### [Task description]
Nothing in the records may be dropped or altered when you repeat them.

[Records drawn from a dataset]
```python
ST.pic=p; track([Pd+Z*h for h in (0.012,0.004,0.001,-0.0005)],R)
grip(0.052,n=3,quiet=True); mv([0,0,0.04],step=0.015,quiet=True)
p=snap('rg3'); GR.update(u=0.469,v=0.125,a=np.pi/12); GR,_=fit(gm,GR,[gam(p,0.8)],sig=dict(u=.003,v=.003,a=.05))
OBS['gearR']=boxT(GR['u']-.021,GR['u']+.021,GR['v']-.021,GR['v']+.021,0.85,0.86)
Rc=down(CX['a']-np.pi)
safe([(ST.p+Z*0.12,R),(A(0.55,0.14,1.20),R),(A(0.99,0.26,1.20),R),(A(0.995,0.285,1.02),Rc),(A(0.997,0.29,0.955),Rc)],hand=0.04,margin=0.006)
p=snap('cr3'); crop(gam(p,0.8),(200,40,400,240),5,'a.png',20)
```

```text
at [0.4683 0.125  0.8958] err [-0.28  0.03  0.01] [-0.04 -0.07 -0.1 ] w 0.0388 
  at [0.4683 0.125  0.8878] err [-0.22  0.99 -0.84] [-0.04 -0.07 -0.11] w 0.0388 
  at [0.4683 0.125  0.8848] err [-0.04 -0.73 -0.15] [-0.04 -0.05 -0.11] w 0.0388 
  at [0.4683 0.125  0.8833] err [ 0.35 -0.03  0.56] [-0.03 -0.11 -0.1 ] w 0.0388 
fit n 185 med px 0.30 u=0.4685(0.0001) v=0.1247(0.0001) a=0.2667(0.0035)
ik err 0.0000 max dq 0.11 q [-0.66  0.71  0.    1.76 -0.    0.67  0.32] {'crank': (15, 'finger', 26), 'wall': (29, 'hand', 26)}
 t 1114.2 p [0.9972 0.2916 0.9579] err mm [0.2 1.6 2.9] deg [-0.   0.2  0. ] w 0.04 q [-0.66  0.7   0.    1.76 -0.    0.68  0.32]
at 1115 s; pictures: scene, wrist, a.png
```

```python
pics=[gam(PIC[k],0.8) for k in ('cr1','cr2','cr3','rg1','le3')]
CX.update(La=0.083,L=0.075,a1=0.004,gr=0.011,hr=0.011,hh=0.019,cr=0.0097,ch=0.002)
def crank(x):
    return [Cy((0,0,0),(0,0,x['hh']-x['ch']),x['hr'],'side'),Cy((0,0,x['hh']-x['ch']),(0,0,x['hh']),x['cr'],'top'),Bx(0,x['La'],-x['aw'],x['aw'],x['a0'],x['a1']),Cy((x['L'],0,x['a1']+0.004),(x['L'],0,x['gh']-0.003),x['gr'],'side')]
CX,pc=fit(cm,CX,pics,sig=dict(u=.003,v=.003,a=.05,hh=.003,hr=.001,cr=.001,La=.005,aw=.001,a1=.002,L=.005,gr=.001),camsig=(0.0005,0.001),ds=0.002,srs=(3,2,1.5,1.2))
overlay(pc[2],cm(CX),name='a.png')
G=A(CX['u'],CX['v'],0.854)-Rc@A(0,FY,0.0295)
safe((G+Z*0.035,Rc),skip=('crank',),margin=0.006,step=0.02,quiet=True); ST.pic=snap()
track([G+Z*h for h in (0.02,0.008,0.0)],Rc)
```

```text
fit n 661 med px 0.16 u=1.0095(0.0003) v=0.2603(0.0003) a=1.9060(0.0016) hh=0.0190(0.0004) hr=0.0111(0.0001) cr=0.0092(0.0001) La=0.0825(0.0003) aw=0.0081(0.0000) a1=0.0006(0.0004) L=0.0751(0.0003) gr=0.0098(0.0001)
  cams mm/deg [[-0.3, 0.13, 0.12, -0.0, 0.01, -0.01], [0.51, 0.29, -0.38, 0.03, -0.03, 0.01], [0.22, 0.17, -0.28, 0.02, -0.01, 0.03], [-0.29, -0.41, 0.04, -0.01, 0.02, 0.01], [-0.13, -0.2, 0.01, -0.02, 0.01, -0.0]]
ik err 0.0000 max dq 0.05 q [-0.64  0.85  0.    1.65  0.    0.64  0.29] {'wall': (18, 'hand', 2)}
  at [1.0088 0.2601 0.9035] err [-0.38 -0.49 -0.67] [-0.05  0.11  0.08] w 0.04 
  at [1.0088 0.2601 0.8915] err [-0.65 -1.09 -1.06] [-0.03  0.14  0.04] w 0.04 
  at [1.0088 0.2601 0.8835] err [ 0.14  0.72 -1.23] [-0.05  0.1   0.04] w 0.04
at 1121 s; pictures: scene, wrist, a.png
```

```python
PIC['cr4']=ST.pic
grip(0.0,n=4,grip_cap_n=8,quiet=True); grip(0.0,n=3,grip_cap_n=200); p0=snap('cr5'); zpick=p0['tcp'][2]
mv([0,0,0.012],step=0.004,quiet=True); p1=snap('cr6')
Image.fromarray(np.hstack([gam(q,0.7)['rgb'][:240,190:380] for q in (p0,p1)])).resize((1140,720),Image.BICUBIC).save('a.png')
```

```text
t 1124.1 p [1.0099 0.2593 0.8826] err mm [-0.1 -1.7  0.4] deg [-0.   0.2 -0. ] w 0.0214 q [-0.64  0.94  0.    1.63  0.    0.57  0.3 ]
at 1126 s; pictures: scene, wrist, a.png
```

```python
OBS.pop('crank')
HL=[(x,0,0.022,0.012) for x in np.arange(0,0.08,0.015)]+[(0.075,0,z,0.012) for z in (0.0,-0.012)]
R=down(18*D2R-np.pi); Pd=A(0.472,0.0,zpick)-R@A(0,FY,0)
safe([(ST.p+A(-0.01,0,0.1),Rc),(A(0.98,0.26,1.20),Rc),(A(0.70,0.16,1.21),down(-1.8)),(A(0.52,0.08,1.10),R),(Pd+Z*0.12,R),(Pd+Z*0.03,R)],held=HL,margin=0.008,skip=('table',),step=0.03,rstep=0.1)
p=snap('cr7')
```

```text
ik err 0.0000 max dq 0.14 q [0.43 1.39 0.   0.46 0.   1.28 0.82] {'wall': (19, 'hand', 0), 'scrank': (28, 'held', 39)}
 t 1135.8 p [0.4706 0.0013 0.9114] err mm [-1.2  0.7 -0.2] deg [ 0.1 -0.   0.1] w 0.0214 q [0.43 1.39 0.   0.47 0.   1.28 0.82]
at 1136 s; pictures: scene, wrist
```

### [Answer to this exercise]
```python
ST.pic=p; track([Pd+Z*h for h in (0.012,0.004,0.001,-0.0005)],R)
grip(0.052,n=3,quiet=True); mv([0,0,0.04],step=0.015,quiet=True)
p=snap('rg3'); GR.update(u=0.469,v=0.125,a=np.pi/12); GR,_=fit(gm,GR,[gam(p,0.8)],sig=dict(u=.003,v=.003,a=.05))
OBS['gearR']=boxT(GR['u']-.021,GR['u']+.021,GR['v']-.021,GR['v']+.021,0.85,0.86)
Rc=down(CX['a']-np.pi)
safe([(ST.p+Z*0.12,R),(A(0.55,0.14,1.20),R),(A(0.99,0.26,1.20),R),(A(0.995,0.285,1.02),Rc),(A(0.997,0.29,0.955),Rc)],hand=0.04,margin=0.006)
p=snap('cr3'); crop(gam(p,0.8),(200,40,400,240),5,'a.png',20)
```

```text
at [0.4683 0.125  0.8958] err [-0.28  0.03  0.01] [-0.04 -0.07 -0.1 ] w 0.0388 
  at [0.4683 0.125  0.8878] err [-0.22  0.99 -0.84] [-0.04 -0.07 -0.11] w 0.0388 
  at [0.4683 0.125  0.8848] err [-0.04 -0.73 -0.15] [-0.04 -0.05 -0.11] w 0.0388 
  at [0.4683 0.125  0.8833] err [ 0.35 -0.03  0.56] [-0.03 -0.11 -0.1 ] w 0.0388 
fit n 185 med px 0.30 u=0.4685(0.0001) v=0.1247(0.0001) a=0.2667(0.0035)
ik err 0.0000 max dq 0.11 q [-0.66  0.71  0.    1.76 -0.    0.67  0.32] {'crank': (15, 'finger', 26), 'wall': (29, 'hand', 26)}
 t 1114.2 p [0.9972 0.2916 0.9579] err mm [0.2 1.6 2.9] deg [-0.   0.2  0. ] w 0.04 q [-0.66  0.7   0.    1.76 -0.    0.68  0.32]
at 1115 s; pictures: scene, wrist, a.png
```

```python
pics=[gam(PIC[k],0.8) for k in ('cr1','cr2','cr3','rg1','le3')]
CX.update(La=0.083,L=0.075,a1=0.004,gr=0.011,hr=0.011,hh=0.019,cr=0.0097,ch=0.002)
def crank(x):
    return [Cy((0,0,0),(0,0,x['hh']-x['ch']),x['hr'],'side'),Cy((0,0,x['hh']-x['ch']),(0,0,x['hh']),x['cr'],'top'),Bx(0,x['La'],-x['aw'],x['aw'],x['a0'],x['a1']),Cy((x['L'],0,x['a1']+0.004),(x['L'],0,x['gh']-0.003),x['gr'],'side')]
CX,pc=fit(cm,CX,pics,sig=dict(u=.003,v=.003,a=.05,hh=.003,hr=.001,cr=.001,La=.005,aw=.001,a1=.002,L=.005,gr=.001),camsig=(0.0005,0.001),ds=0.002,srs=(3,2,1.5,1.2))
overlay(pc[2],cm(CX),name='a.png')
G=A(CX['u'],CX['v'],0.854)-Rc@A(0,FY,0.0295)
safe((G+Z*0.035,Rc),skip=('crank',),margin=0.006,step=0.02,quiet=True); ST.pic=snap()
track([G+Z*h for h in (0.02,0.008,0.0)],Rc)
```

```text
fit n 661 med px 0.16 u=1.0095(0.0003) v=0.2603(0.0003) a=1.9060(0.0016) hh=0.0190(0.0004) hr=0.0111(0.0001) cr=0.0092(0.0001) La=0.0825(0.0003) aw=0.0081(0.0000) a1=0.0006(0.0004) L=0.0751(0.0003) gr=0.0098(0.0001)
  cams mm/deg [[-0.3, 0.13, 0.12, -0.0, 0.01, -0.01], [0.51, 0.29, -0.38, 0.03, -0.03, 0.01], [0.22, 0.17, -0.28, 0.02, -0.01, 0.03], [-0.29, -0.41, 0.04, -0.01, 0.02, 0.01], [-0.13, -0.2, 0.01, -0.02, 0.01, -0.0]]
ik err 0.0000 max dq 0.05 q [-0.64  0.85  0.    1.65  0.    0.64  0.29] {'wall': (18, 'hand', 2)}
  at [1.0088 0.2601 0.9035] err [-0.38 -0.49 -0.67] [-0.05  0.11  0.08] w 0.04 
  at [1.0088 0.2601 0.8915] err [-0.65 -1.09 -1.06] [-0.03  0.14  0.04] w 0.04 
  at [1.0088 0.2601 0.8835] err [ 0.14  0.72 -1.23] [-0.05  0.1   0.04] w 0.04
at 1121 s; pictures: scene, wrist, a.png
```

```python
PIC['cr4']=ST.pic
grip(0.0,n=4,grip_cap_n=8,quiet=True); grip(0.0,n=3,grip_cap_n=200); p0=snap('cr5'); zpick=p0['tcp'][2]
mv([0,0,0.012],step=0.004,quiet=True); p1=snap('cr6')
Image.fromarray(np.hstack([gam(q,0.7)['rgb'][:240,190:380] for q in (p0,p1)])).resize((1140,720),Image.BICUBIC).save('a.png')
```

```text
t 1124.1 p [1.0099 0.2593 0.8826] err mm [-0.1 -1.7  0.4] deg [-0.   0.2 -0. ] w 0.0214 q [-0.64  0.94  0.    1.63  0.    0.57  0.3 ]
at 1126 s; pictures: scene, wrist, a.png
```

```python
OBS.pop('crank')
HL=[(x,0,0.022,0.012) for x in np.arange(0,0.08,0.015)]+[(0.075,0,z,0.012) for z in (0.0,-0.012)]
R=down(18*D2R-np.pi); Pd=A(0.472,0.0,zpick)-R@A(0,FY,0)
safe([(ST.p+A(-0.01,0,0.1),Rc),(A(0.98,0.26,1.20),Rc),(A(0.70,0.16,1.21),down(-1.8)),(A(0.52,0.08,1.10),R),(Pd+Z*0.12,R),(Pd+Z*0.03,R)],held=HL,margin=0.008,skip=('table',),step=0.03,rstep=0.1)
p=snap('cr7')
```

```text
ik err 0.0000 max dq 0.14 q [0.43 1.39 0.   0.46 0.   1.28 0.82] {'wall': (19, 'hand', 0), 'scrank': (28, 'held', 39)}
 t 1135.8 p [0.4706 0.0013 0.9114] err mm [-1.2  0.7 -0.2] deg [ 0.1 -0.   0.1] w 0.0214 q [0.43 1.39 0.   0.47 0.   1.28 0.82]
at 1136 s; pictures: scene, wrist
```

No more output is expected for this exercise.